3 Indoor Air Hazards Impacting You
Are you worried about the air you breathe? Many of think of the outdoors when we hear the word pollutants; things like carbon monoxide, ground-level ozone and nitrogen come to mind, but what about indoor air pollutants? In fact, the EPA says that the air within homes and other buildings can be more seriously polluted than the outdoor air in even the largest and most industrialized cities.
While long-term exposure to indoor air pollutants can cause major health problems, there isn’t cause to worry just yet. The good news is that in addition to learning the most common indoor air pollutants, there are easy steps you can take to rid your home of those hazards.

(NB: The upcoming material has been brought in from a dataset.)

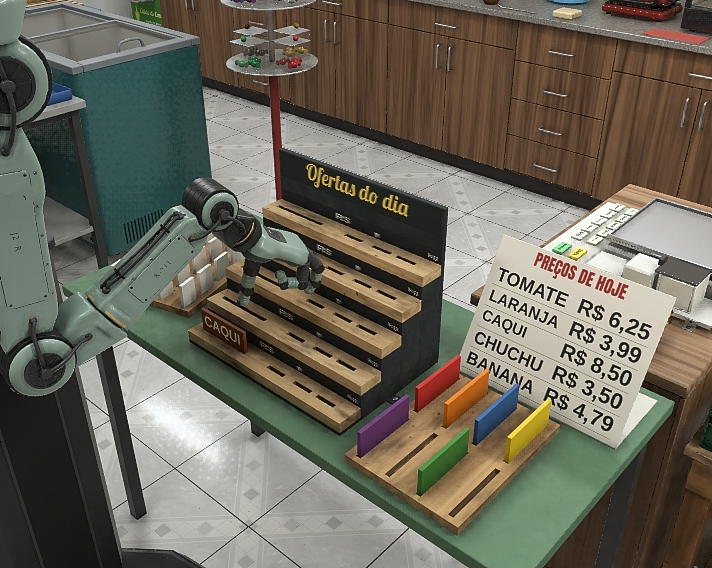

Mold & Mildew: Mold and mildew are found just about everywhere, especially where there is moisture. Mold and mildew release spores into the air, which may cause irritation when we touch them or breathe them in. While mold and mildew may not impact everyone, some individuals have mold allergies.
To get rid of mold, start by focusing on these common spots for mold: basements, closets, bathrooms, food storage areas, refrigerators, house plants and air conditioners. Make sure to practice safe cleaning techniques; wear a mask, eye protection and gloves, as well as providing adequate ventilation and using proper cleaning products.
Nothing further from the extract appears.